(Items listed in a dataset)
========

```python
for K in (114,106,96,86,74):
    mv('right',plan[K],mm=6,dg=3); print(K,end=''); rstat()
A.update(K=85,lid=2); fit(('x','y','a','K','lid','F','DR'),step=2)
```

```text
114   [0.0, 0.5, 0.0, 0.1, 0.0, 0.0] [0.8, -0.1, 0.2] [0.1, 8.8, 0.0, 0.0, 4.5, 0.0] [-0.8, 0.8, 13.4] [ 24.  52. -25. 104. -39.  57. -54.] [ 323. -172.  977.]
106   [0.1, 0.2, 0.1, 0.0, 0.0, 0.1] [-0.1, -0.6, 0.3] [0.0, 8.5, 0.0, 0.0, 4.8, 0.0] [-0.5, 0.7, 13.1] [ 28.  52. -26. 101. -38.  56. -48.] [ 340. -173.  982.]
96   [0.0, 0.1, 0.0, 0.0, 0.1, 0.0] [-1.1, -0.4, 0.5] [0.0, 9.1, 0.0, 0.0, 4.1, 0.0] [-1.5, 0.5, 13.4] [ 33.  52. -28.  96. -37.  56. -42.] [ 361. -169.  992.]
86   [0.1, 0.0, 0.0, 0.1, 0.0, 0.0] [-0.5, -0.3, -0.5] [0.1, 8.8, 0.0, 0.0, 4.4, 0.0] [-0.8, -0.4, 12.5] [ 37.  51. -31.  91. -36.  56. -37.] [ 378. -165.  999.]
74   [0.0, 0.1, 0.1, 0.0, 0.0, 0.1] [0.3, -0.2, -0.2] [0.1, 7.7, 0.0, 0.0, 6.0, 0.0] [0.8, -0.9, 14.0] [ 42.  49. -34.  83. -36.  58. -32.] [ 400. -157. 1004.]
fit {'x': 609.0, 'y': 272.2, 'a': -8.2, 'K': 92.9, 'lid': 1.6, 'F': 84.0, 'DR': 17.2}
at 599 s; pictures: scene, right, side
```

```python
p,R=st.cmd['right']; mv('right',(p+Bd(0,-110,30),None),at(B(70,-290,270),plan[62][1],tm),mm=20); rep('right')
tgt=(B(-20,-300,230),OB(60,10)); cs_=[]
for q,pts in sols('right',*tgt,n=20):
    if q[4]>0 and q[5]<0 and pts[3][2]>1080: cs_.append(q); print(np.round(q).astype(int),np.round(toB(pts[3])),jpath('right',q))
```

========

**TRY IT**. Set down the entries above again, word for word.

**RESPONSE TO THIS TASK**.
```python
for K in (114,106,96,86,74):
    mv('right',plan[K],mm=6,dg=3); print(K,end=''); rstat()
A.update(K=85,lid=2); fit(('x','y','a','K','lid','F','DR'),step=2)
```

```text
114   [0.0, 0.5, 0.0, 0.1, 0.0, 0.0] [0.8, -0.1, 0.2] [0.1, 8.8, 0.0, 0.0, 4.5, 0.0] [-0.8, 0.8, 13.4] [ 24.  52. -25. 104. -39.  57. -54.] [ 323. -172.  977.]
106   [0.1, 0.2, 0.1, 0.0, 0.0, 0.1] [-0.1, -0.6, 0.3] [0.0, 8.5, 0.0, 0.0, 4.8, 0.0] [-0.5, 0.7, 13.1] [ 28.  52. -26. 101. -38.  56. -48.] [ 340. -173.  982.]
96   [0.0, 0.1, 0.0, 0.0, 0.1, 0.0] [-1.1, -0.4, 0.5] [0.0, 9.1, 0.0, 0.0, 4.1, 0.0] [-1.5, 0.5, 13.4] [ 33.  52. -28.  96. -37.  56. -42.] [ 361. -169.  992.]
86   [0.1, 0.0, 0.0, 0.1, 0.0, 0.0] [-0.5, -0.3, -0.5] [0.1, 8.8, 0.0, 0.0, 4.4, 0.0] [-0.8, -0.4, 12.5] [ 37.  51. -31.  91. -36.  56. -37.] [ 378. -165.  999.]
74   [0.0, 0.1, 0.1, 0.0, 0.0, 0.1] [0.3, -0.2, -0.2] [0.1, 7.7, 0.0, 0.0, 6.0, 0.0] [0.8, -0.9, 14.0] [ 42.  49. -34.  83. -36.  58. -32.] [ 400. -157. 1004.]
fit {'x': 609.0, 'y': 272.2, 'a': -8.2, 'K': 92.9, 'lid': 1.6, 'F': 84.0, 'DR': 17.2}
at 599 s; pictures: scene, right, side
```

```python
p,R=st.cmd['right']; mv('right',(p+Bd(0,-110,30),None),at(B(70,-290,270),plan[62][1],tm),mm=20); rep('right')
tgt=(B(-20,-300,230),OB(60,10)); cs_=[]
for q,pts in sols('right',*tgt,n=20):
    if q[4]>0 and q[5]<0 and pts[3][2]>1080: cs_.append(q); print(np.round(q).astype(int),np.round(toB(pts[3])),jpath('right',q))
```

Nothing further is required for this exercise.